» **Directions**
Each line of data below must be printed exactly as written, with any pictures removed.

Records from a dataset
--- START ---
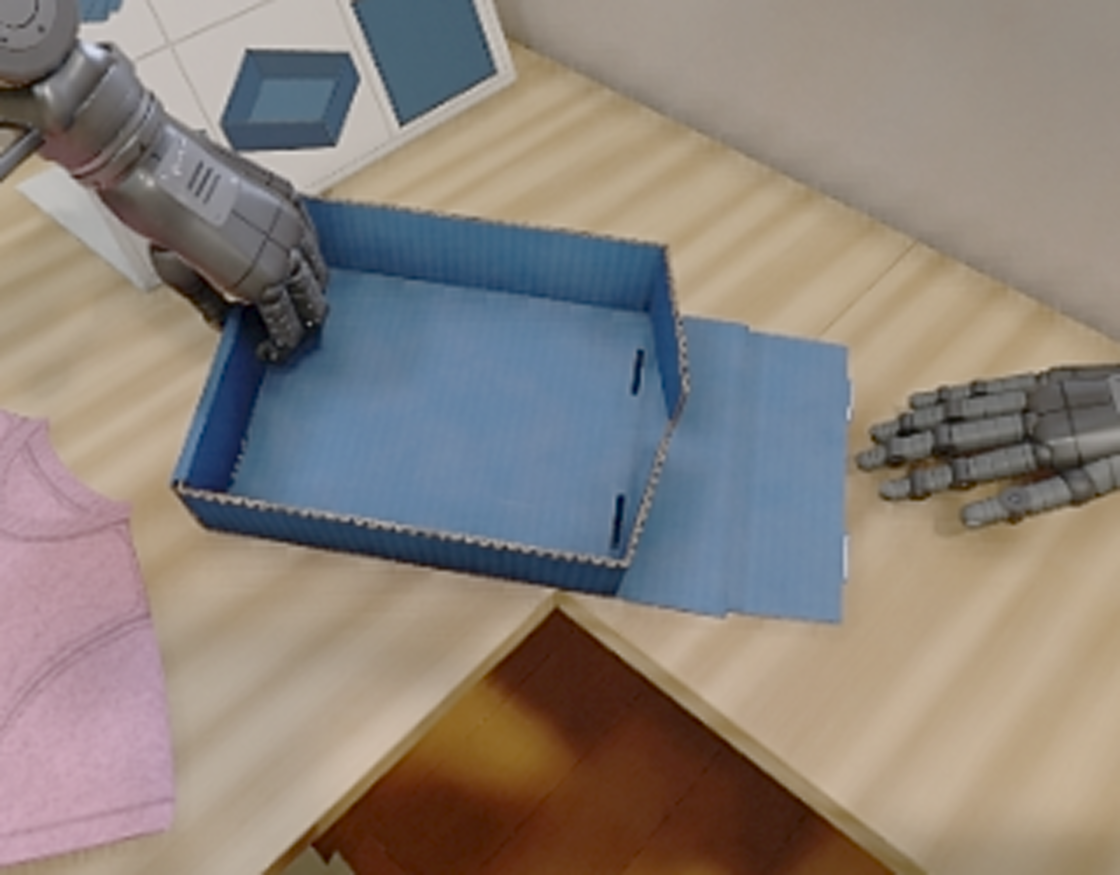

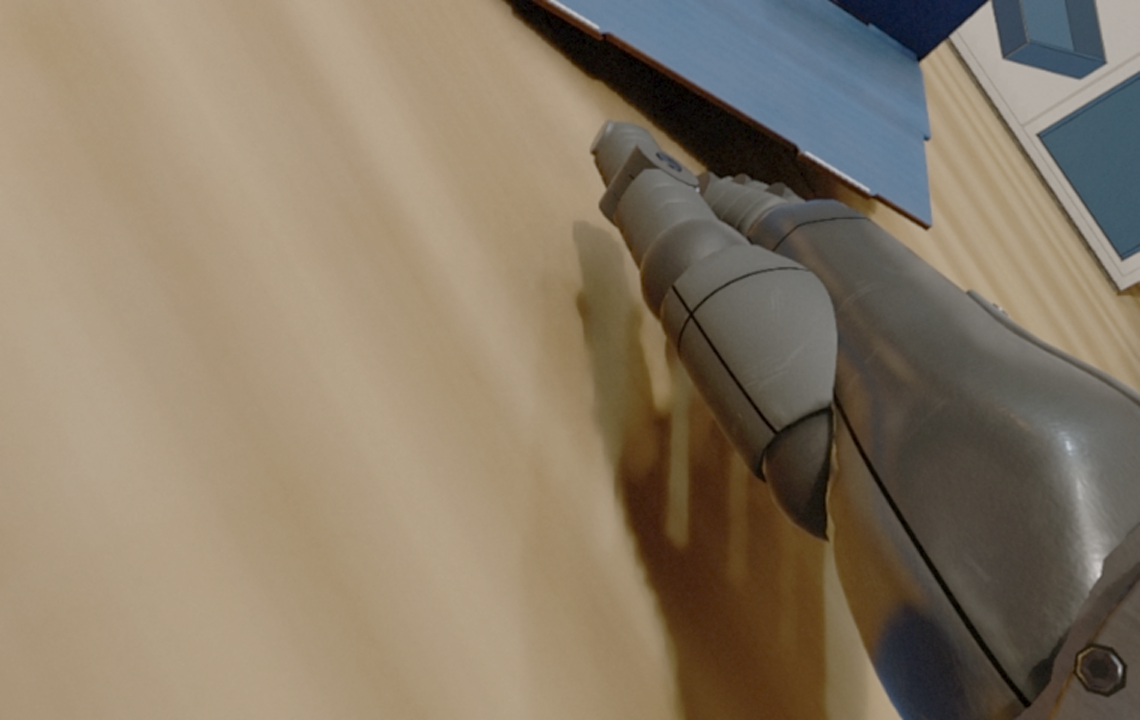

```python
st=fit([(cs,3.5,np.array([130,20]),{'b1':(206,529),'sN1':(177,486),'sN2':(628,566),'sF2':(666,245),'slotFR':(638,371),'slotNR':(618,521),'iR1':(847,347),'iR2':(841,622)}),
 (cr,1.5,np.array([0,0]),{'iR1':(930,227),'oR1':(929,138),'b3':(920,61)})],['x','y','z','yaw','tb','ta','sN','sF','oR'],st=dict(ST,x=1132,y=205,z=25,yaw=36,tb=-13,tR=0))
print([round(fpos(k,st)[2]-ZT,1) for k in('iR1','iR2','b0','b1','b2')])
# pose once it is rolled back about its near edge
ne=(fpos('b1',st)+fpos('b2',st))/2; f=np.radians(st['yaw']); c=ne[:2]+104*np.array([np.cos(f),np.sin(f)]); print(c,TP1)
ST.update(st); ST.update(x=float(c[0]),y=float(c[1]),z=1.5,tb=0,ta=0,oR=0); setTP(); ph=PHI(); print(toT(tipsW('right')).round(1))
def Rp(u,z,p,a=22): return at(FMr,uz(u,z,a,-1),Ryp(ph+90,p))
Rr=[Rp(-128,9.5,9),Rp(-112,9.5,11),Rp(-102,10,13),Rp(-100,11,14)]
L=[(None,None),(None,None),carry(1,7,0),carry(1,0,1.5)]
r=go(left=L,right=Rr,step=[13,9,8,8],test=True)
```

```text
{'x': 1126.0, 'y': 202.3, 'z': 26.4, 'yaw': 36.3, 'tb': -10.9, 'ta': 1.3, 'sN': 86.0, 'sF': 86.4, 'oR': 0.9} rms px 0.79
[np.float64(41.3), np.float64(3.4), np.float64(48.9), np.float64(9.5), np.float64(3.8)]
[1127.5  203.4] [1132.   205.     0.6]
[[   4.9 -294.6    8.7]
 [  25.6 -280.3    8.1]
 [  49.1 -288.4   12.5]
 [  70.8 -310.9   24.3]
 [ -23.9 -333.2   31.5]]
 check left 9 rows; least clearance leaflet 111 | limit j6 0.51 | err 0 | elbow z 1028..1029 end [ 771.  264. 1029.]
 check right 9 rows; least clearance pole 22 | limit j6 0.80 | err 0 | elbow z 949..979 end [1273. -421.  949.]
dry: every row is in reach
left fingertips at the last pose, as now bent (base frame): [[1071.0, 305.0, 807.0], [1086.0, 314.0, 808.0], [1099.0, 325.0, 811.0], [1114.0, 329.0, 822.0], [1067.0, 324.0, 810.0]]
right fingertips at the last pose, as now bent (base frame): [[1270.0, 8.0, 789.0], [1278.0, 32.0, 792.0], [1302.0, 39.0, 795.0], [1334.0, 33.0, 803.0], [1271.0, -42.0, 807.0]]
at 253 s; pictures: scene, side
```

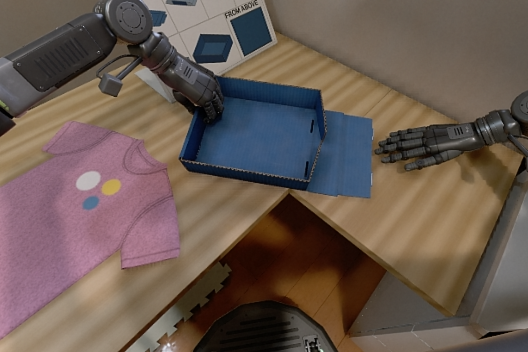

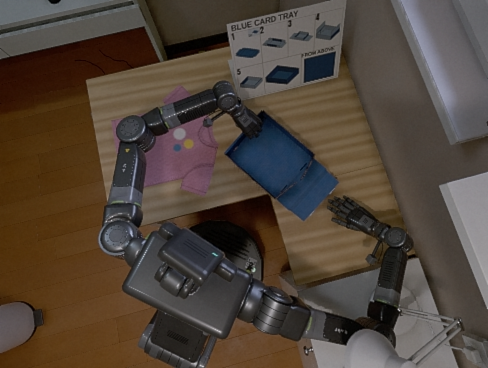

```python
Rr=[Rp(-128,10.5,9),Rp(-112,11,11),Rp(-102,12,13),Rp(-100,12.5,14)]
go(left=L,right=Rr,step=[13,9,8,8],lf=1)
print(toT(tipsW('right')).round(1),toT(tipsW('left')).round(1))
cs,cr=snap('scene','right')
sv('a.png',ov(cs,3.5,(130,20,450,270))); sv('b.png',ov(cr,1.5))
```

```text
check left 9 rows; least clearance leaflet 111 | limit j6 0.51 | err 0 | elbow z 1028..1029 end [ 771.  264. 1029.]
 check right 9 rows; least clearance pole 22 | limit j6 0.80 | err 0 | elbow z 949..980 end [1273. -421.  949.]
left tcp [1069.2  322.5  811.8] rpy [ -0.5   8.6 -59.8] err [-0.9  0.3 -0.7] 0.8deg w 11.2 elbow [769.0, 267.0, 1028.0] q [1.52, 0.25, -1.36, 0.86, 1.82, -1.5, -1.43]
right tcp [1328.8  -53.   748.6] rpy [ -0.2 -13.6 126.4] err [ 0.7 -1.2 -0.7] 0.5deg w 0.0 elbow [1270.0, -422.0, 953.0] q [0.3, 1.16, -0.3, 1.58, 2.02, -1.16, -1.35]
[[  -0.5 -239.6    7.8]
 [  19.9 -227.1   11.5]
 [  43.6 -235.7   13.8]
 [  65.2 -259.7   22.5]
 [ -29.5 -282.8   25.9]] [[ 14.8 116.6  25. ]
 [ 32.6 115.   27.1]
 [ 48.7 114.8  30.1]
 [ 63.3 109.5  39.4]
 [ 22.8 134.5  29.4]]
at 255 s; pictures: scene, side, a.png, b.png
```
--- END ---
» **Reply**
```python
st=fit([(cs,3.5,np.array([130,20]),{'b1':(206,529),'sN1':(177,486),'sN2':(628,566),'sF2':(666,245),'slotFR':(638,371),'slotNR':(618,521),'iR1':(847,347),'iR2':(841,622)}),
 (cr,1.5,np.array([0,0]),{'iR1':(930,227),'oR1':(929,138),'b3':(920,61)})],['x','y','z','yaw','tb','ta','sN','sF','oR'],st=dict(ST,x=1132,y=205,z=25,yaw=36,tb=-13,tR=0))
print([round(fpos(k,st)[2]-ZT,1) for k in('iR1','iR2','b0','b1','b2')])
# pose once it is rolled back about its near edge
ne=(fpos('b1',st)+fpos('b2',st))/2; f=np.radians(st['yaw']); c=ne[:2]+104*np.array([np.cos(f),np.sin(f)]); print(c,TP1)
ST.update(st); ST.update(x=float(c[0]),y=float(c[1]),z=1.5,tb=0,ta=0,oR=0); setTP(); ph=PHI(); print(toT(tipsW('right')).round(1))
def Rp(u,z,p,a=22): return at(FMr,uz(u,z,a,-1),Ryp(ph+90,p))
Rr=[Rp(-128,9.5,9),Rp(-112,9.5,11),Rp(-102,10,13),Rp(-100,11,14)]
L=[(None,None),(None,None),carry(1,7,0),carry(1,0,1.5)]
r=go(left=L,right=Rr,step=[13,9,8,8],test=True)
```

```text
{'x': 1126.0, 'y': 202.3, 'z': 26.4, 'yaw': 36.3, 'tb': -10.9, 'ta': 1.3, 'sN': 86.0, 'sF': 86.4, 'oR': 0.9} rms px 0.79
[np.float64(41.3), np.float64(3.4), np.float64(48.9), np.float64(9.5), np.float64(3.8)]
[1127.5  203.4] [1132.   205.     0.6]
[[   4.9 -294.6    8.7]
 [  25.6 -280.3    8.1]
 [  49.1 -288.4   12.5]
 [  70.8 -310.9   24.3]
 [ -23.9 -333.2   31.5]]
 check left 9 rows; least clearance leaflet 111 | limit j6 0.51 | err 0 | elbow z 1028..1029 end [ 771.  264. 1029.]
 check right 9 rows; least clearance pole 22 | limit j6 0.80 | err 0 | elbow z 949..979 end [1273. -421.  949.]
dry: every row is in reach
left fingertips at the last pose, as now bent (base frame): [[1071.0, 305.0, 807.0], [1086.0, 314.0, 808.0], [1099.0, 325.0, 811.0], [1114.0, 329.0, 822.0], [1067.0, 324.0, 810.0]]
right fingertips at the last pose, as now bent (base frame): [[1270.0, 8.0, 789.0], [1278.0, 32.0, 792.0], [1302.0, 39.0, 795.0], [1334.0, 33.0, 803.0], [1271.0, -42.0, 807.0]]
at 253 s; pictures: scene, side
```



```python
Rr=[Rp(-128,10.5,9),Rp(-112,11,11),Rp(-102,12,13),Rp(-100,12.5,14)]
go(left=L,right=Rr,step=[13,9,8,8],lf=1)
print(toT(tipsW('right')).round(1),toT(tipsW('left')).round(1))
cs,cr=snap('scene','right')
sv('a.png',ov(cs,3.5,(130,20,450,270))); sv('b.png',ov(cr,1.5))
```

```text
check left 9 rows; least clearance leaflet 111 | limit j6 0.51 | err 0 | elbow z 1028..1029 end [ 771.  264. 1029.]
 check right 9 rows; least clearance pole 22 | limit j6 0.80 | err 0 | elbow z 949..980 end [1273. -421.  949.]
left tcp [1069.2  322.5  811.8] rpy [ -0.5   8.6 -59.8] err [-0.9  0.3 -0.7] 0.8deg w 11.2 elbow [769.0, 267.0, 1028.0] q [1.52, 0.25, -1.36, 0.86, 1.82, -1.5, -1.43]
right tcp [1328.8  -53.   748.6] rpy [ -0.2 -13.6 126.4] err [ 0.7 -1.2 -0.7] 0.5deg w 0.0 elbow [1270.0, -422.0, 953.0] q [0.3, 1.16, -0.3, 1.58, 2.02, -1.16, -1.35]
[[  -0.5 -239.6    7.8]
 [  19.9 -227.1   11.5]
 [  43.6 -235.7   13.8]
 [  65.2 -259.7   22.5]
 [ -29.5 -282.8   25.9]] [[ 14.8 116.6  25. ]
 [ 32.6 115.   27.1]
 [ 48.7 114.8  30.1]
 [ 63.3 109.5  39.4]
 [ 22.8 134.5  29.4]]
at 255 s; pictures: scene, side, a.png, b.png
```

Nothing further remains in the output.